TITLE

Serum Adiponectin Concentrations in Relation to Lipid Profile, Anthropometric Variables and Insulin Resistance in Patients with Metabolic Syndrome

AUTHOR(S)
Mirinazhad, Mir-Mousa; Farhangi, Mahdieh Abbasalizad; Jahangiri, Leila; Yaghoubi, Alireza
PUB. DATE
December 2014
SOURCE
Malaysian Journal of Nutrition;2014, Vol. 20 Issue 3, p283
SOURCE TYPE
Academic Journal
DOC. TYPE
Article
ABSTRACT
Introduction: Associations between serum adiponectin concentrations and anthropometric and metabolic parameters in obesity and diabetes have been elucidated; however, the relationship between serum adiponectin and cardiovascular risks in patients with metabolic syndrome are less studied. Methods: One hundred and sixty patients with metabolic syndrome (107 men and 54 women) were recruited for this study. Anthropometric indices of weight, height, waist circumference and hip circumference were measured. Serum adiponectin, lipid profile and fasting blood glucose (FBG) were measured by enzyme- linked immunosorbent assay method (ELBA). The homeostasis model assessment (HOMA) was used for determination of insulin resistance. Results: BMI was significantly higher and waist-to-hip ratio (WHR) was lower in women compared to men (P < 0.001 and < 0.05 respectively).

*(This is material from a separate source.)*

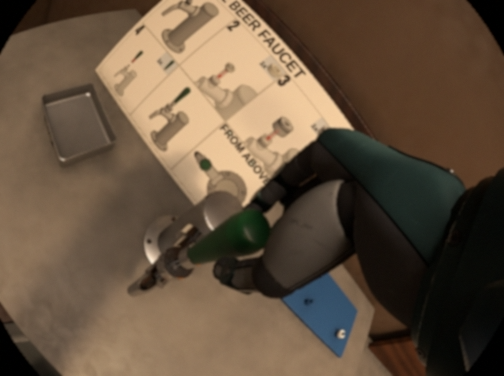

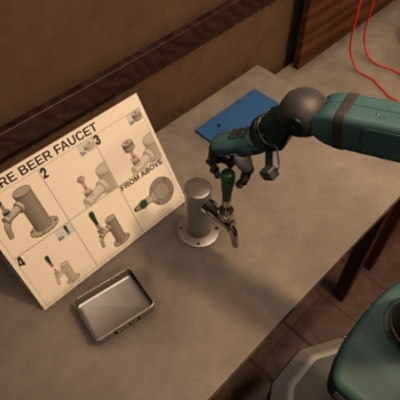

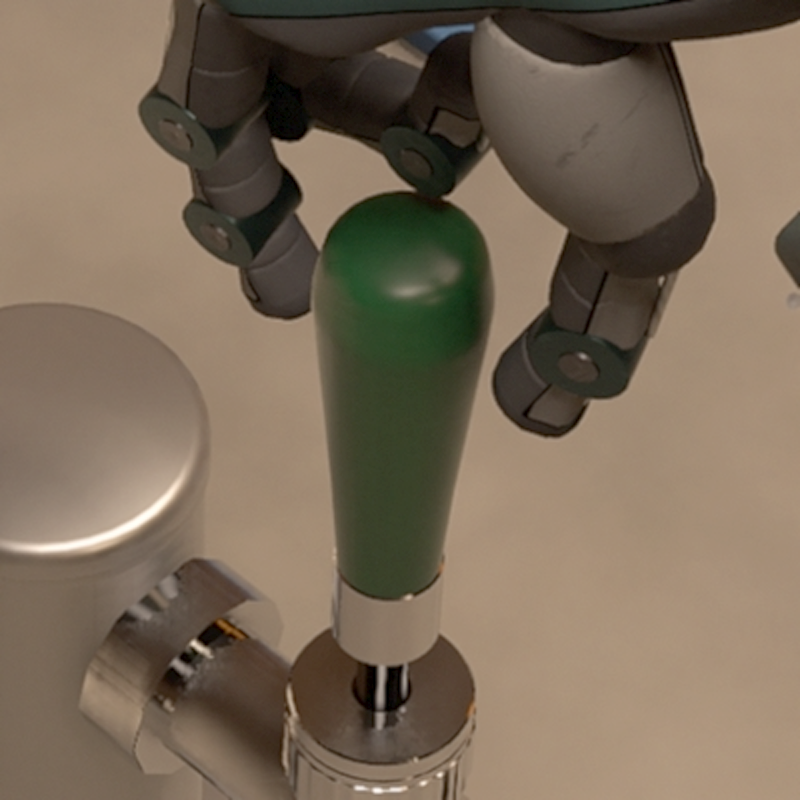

Serum high density lipoprotein cholesterol (HDL-C) in women was significantly higher than in men (45.98 ± 11.15 versus 39.11± 8.43 mg/dl; P < 0.001). Serum adiponectin concentrations were negatively associated with serum triglyceride concentration and waist circumference in men and women respectively. There was also a positive relationship between serum adiponectin and HDL-C concentrations and age in men and women respectively (P < 0.05). Adjusting for the confounding effects of age and BMI using linear regression model, serum TG, LDL-C and WC were significant negative predictors of serum adiponectin concentrations (P < 0.05). Conclusion: Our findings showed that serum adiponectin concentration is related to anthropometric and metabolic parameters in patients with metabolic syndrome. Further studies are warranted to better clarify these associations and underlying mechanisms.